In this article, we examine the significant weekly order flow and market structure developments driving XLK's price action.
As noted in last week's XLK Weekly, the highest probability path for this week was for price discovery higher following last week's structural buy excess at key demand. Price discovery higher developed early week to test key resistance. Buying interest then emerged near key resistance, driving price higher in a buy-side breakout to 72.63s ahead of Thursday's close, settling at 72.35s.
08-14 March 2019:
This week saw a gap higher in Monday's auction following last week's stopping point low development. Sellers trapped, 70.06s, before price discovery higher developed to 71.38s, near key resistance ahead of Monday's close. Buying interest emerged, 71.30s-71.34s, into Monday's close. Monday's late buyers held the auction into Tuesday's trade as a buy-side breakout developed through last week's resistance to 71.97s.
A gap higher open developed in Wednesday's trade as buy-side continuation developed, achieving the stopping point high, 72.63s. Buyers trapped, 72.55s, as minor balance developed through Thursday's auction, closing at 72.35s.

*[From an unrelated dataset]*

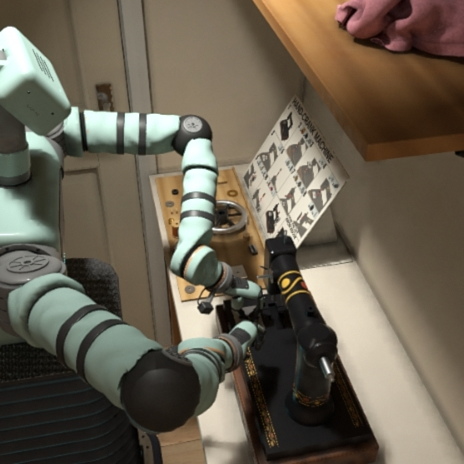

This week's auction saw key support hold before buying interest drove price higher through resistance in buy-side continuation to 72.63s. The failure of key resistance at 71.81s implies the corrective phase terminated in last week's auction. This development implies potential for further price discovery higher.

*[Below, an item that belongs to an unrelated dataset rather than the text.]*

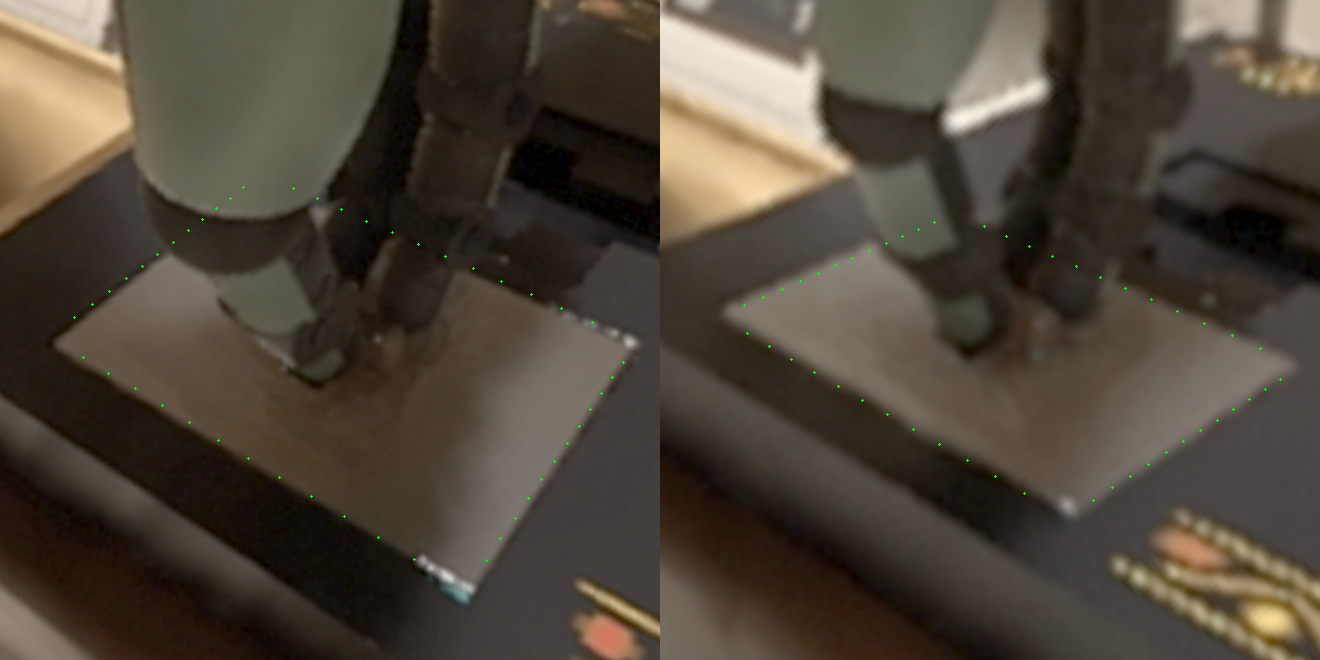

Looking ahead, the focus into Friday and next week's auctions will center upon market response to this week's buy-side breakout area, 72.10s-71.80s, for confirmation/negation of the breakout attempt. Sell-side failure to drive price lower through this key demand would target major supply cluster overhead, 73s-76s. Failure of the buy-side to defend this area would target key demand clusters below, 71.50s-70.70s/70s-69.25s. From a structural perspective, the highest probability path into next week remains buy-side based on the failure of key resistance in this week's auction. Within this near-term context, the intermediate-term (3-6 month) bias remains neutral between 57.57s and 76s.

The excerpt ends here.